The MISCELLANEOUS CHARGE subtype provides a mechanism to store information about any other charges that could occur on an order. An example of this could be “adjustment error” to correct a prior order. The ORDER ADJUSTMENT TYPE entity provides the ability to classify the various types of adjustments into detailed categories. The description attribute defines the possible values that may be related to adjustments.

An additional data structure is provided in Figure 4.6, which provides information on how much sales tax to charge. The SALES TAX LOOKUP entity stores a sales tax percentage that could vary by GEOGRAPHIC BOUNDARY such as COUNTY, CITY, or STATE and also may vary by PRODUCT CATEGORY. For instance, food products may have different tax implications than non-perishable products. Some types of products may be tax-exempt and could be classified this way by relating them to a “tax exempt” PRODUCT CATEGORY.

Table 4.8 provides examples of adjustments that could be stored in the model. The first row shows that the third order item, “Jerry's box of 3¹?2-inch diskettes,” has an order adjustment of a discount of $1.00 applied to it. The next three rows are adjustments that were applied to the whole order because no order item is signified. There was a 10 percent discount off the entire order, a surcharge of $10.00 applied because the delivery location was outside the acceptable geographic area, and a fee associated with it of $1.50 for order processing charges.

Order Status and Terms

Figure 4.7 builds on the order model by illustrating information needs for the status and terms of the ORDER and ORDER ITEMs. This figure includes an ORDER STATUS entity to track the progress as well as to know the current state of an ORDER or ORDER ITEM. The ORDER STATUS TYPE maintains the status of possible order. The ORDER TERM entity tracks the conditions of business associated with the ORDER or ORDER ITEM. The TERM TYPE entity maintains the possible terms available to use.

Order Status

Because an order may be in many different states at different points in time, the model in Figure 4.7 shows that the order may have more than one status over a period of time. The status datetime attribute of ORDER STATUS provides for the tracking of when each status of the order occurred. For example, this model will allow the tracking of when the order was received, when it was approved, and when and if it was canceled. The description attribute of the ORDER STATUS TYPE entity stores the possible statuses such as “received,” “approved,” and “canceled.” If it is necessary to know only the current status of the order and not a history of when each status occurred, then there could simply be a many-to-one relationship from ORDER to ORDER STATUS TYPE (and ORDER ITEM to ORDER STATUS TYPE).

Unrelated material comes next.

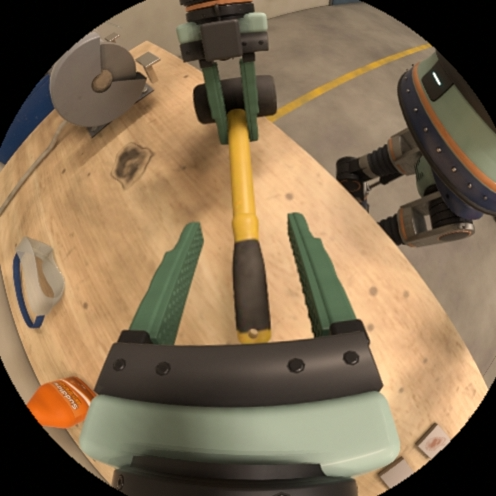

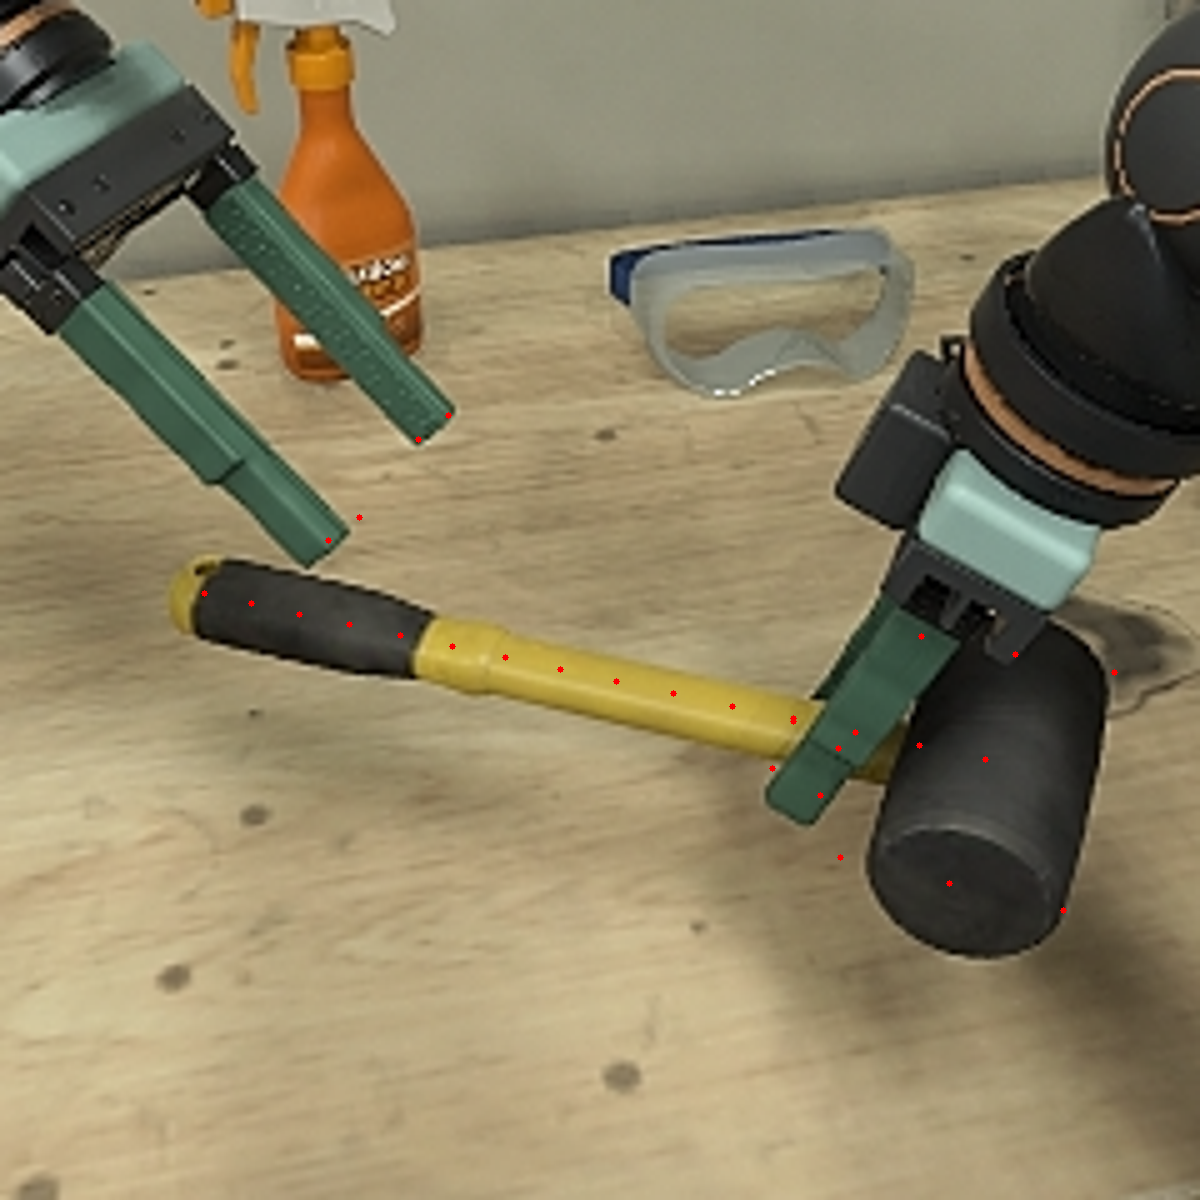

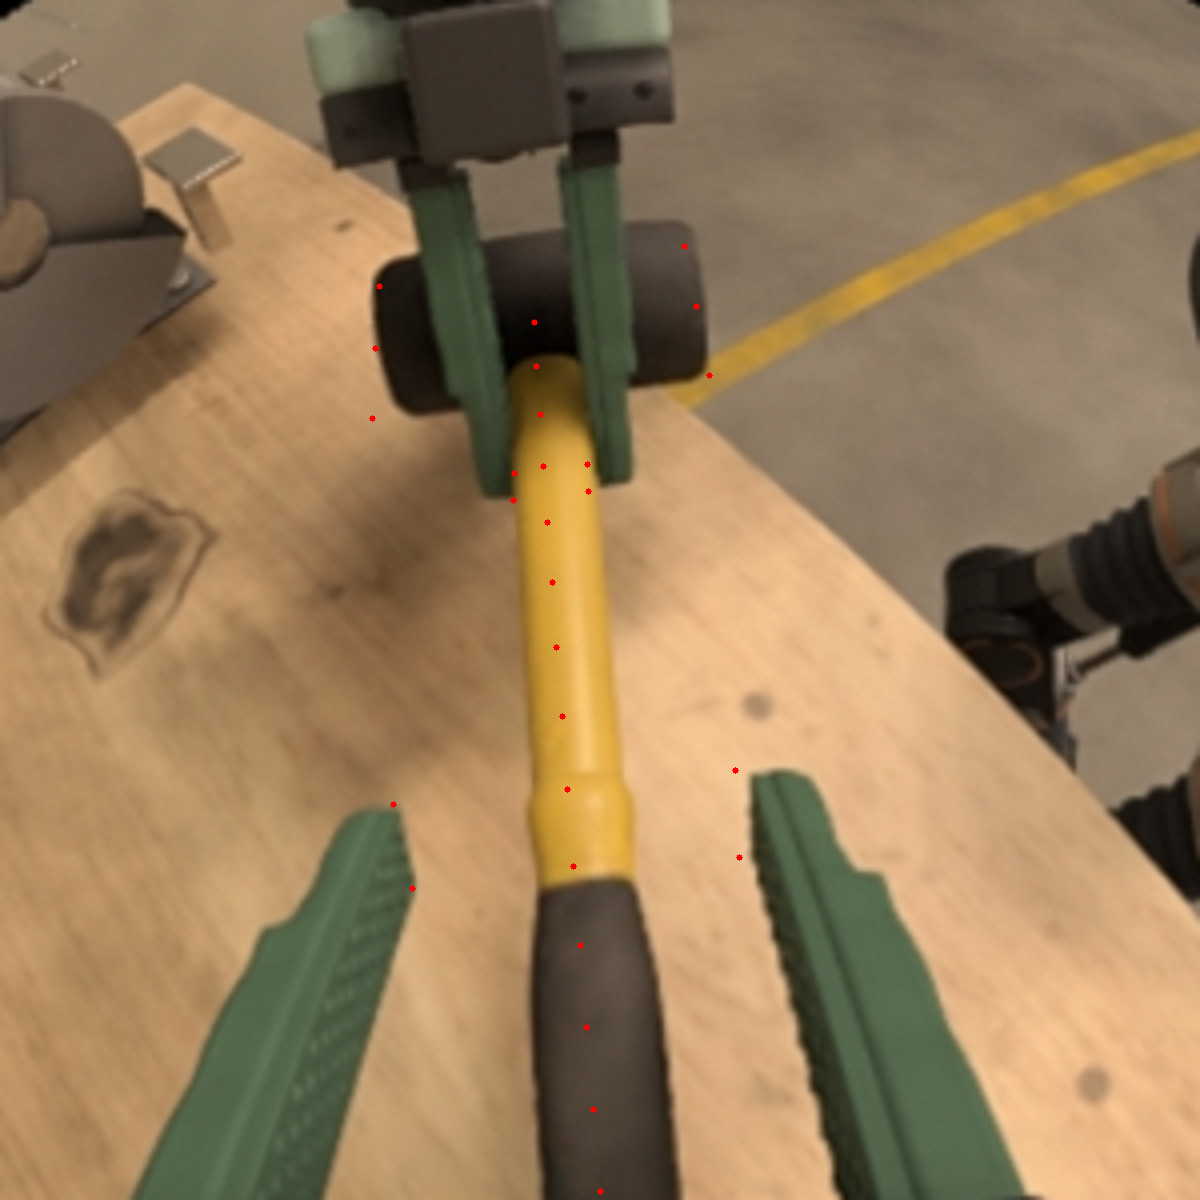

Why not have “shipped,” “completed,” “backordered,” or “invoiced” as order statuses? As will be discussed in later chapters, because shipments and invoices are tied to orders, “shipped,” “completed,” and “invoiced” can be derived through the relationships to shipment items and invoice items. “Back-ordered” can be derived through the ORDER ITEM ASSOCIATION entity discussed later in this chapter. Although these statuses are derivable values in the logical model, the physical database design may have these statuses available in the ORDER STATUS TYPE table for easy access.

Order Terms

The parties involved may agree on many arrangements or terms. Delivery terms, exchange or refund policies, and penalties for non-performance are some examples. Each ORDER or ORDER ITEM may have one or more ORDER TERMs, each of which is categorized by a TERM TYPE. The term value attribute is applicable only to some of the order terms, and its meaning is dependent on the type of term.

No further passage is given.